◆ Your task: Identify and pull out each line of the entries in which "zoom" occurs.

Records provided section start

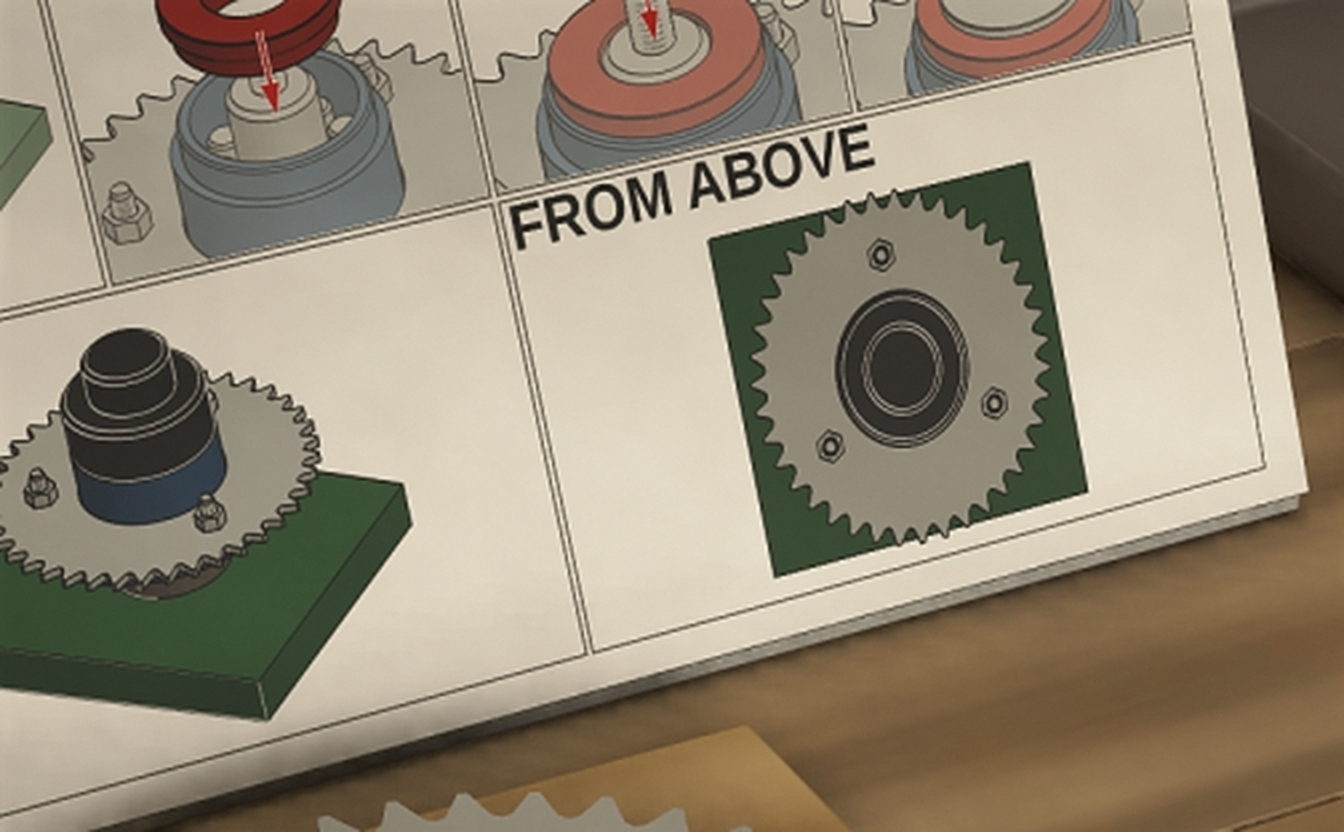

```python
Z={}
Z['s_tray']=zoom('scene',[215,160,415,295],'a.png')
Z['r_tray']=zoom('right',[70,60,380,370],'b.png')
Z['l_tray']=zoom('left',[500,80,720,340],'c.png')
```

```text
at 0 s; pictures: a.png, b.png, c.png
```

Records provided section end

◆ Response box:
Z['s_tray']=zoom('scene',[215,160,415,295],'a.png')
Z['r_tray']=zoom('right',[70,60,380,370],'b.png')
Z['l_tray']=zoom('left',[500,80,720,340],'c.png')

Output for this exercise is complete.